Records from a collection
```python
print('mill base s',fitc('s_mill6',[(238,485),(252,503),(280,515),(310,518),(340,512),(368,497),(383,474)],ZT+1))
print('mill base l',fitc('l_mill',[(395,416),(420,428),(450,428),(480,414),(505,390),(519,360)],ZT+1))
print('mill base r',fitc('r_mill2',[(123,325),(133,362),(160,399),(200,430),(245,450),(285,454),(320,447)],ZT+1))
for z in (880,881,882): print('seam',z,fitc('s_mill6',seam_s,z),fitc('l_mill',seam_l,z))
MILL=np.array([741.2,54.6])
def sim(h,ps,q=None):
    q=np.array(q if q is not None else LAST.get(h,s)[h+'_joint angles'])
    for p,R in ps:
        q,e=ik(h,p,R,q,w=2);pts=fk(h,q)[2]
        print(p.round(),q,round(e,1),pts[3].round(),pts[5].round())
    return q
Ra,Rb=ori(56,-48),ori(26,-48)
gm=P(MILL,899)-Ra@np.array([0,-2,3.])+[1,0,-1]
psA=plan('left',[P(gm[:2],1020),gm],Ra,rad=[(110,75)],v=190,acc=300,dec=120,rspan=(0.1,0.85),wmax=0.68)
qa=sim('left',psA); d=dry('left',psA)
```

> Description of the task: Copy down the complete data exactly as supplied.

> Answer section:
```python
print('mill base s',fitc('s_mill6',[(238,485),(252,503),(280,515),(310,518),(340,512),(368,497),(383,474)],ZT+1))
print('mill base l',fitc('l_mill',[(395,416),(420,428),(450,428),(480,414),(505,390),(519,360)],ZT+1))
print('mill base r',fitc('r_mill2',[(123,325),(133,362),(160,399),(200,430),(245,450),(285,454),(320,447)],ZT+1))
for z in (880,881,882): print('seam',z,fitc('s_mill6',seam_s,z),fitc('l_mill',seam_l,z))
MILL=np.array([741.2,54.6])
def sim(h,ps,q=None):
    q=np.array(q if q is not None else LAST.get(h,s)[h+'_joint angles'])
    for p,R in ps:
        q,e=ik(h,p,R,q,w=2);pts=fk(h,q)[2]
        print(p.round(),q,round(e,1),pts[3].round(),pts[5].round())
    return q
Ra,Rb=ori(56,-48),ori(26,-48)
gm=P(MILL,899)-Ra@np.array([0,-2,3.])+[1,0,-1]
psA=plan('left',[P(gm[:2],1020),gm],Ra,rad=[(110,75)],v=190,acc=300,dec=120,rspan=(0.1,0.85),wmax=0.68)
qa=sim('left',psA); d=dry('left',psA)
```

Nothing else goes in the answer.